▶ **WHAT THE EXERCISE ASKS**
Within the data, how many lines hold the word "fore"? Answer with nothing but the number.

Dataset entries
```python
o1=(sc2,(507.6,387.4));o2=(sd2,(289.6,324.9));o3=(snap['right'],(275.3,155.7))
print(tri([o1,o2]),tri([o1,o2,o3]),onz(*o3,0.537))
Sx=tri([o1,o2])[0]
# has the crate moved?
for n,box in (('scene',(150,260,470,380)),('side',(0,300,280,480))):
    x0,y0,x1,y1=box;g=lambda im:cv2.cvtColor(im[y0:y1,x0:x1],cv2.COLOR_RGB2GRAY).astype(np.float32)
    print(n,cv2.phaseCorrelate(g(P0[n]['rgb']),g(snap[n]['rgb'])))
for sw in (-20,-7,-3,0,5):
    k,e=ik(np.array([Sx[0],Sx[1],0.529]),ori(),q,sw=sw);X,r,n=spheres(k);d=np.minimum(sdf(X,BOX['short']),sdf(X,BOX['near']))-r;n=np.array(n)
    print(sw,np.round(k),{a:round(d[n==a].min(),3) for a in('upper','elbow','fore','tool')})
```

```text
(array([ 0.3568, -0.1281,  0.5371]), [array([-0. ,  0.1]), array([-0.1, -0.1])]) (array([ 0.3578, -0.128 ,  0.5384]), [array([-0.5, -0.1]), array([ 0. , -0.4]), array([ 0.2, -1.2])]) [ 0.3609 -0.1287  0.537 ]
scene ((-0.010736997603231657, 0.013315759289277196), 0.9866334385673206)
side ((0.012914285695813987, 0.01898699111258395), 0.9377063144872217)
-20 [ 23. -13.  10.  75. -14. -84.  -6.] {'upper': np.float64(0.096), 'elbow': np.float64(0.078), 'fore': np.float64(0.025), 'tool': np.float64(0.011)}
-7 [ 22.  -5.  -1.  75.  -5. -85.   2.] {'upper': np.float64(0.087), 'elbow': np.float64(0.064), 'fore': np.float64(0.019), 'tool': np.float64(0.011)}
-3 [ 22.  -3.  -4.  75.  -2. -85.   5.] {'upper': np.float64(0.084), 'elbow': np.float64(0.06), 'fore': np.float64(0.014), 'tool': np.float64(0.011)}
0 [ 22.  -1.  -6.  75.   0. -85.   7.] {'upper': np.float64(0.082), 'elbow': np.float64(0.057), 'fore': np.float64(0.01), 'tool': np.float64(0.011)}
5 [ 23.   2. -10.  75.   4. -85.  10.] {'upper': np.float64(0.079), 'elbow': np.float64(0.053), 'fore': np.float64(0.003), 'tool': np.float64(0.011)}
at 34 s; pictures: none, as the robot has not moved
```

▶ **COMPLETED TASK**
6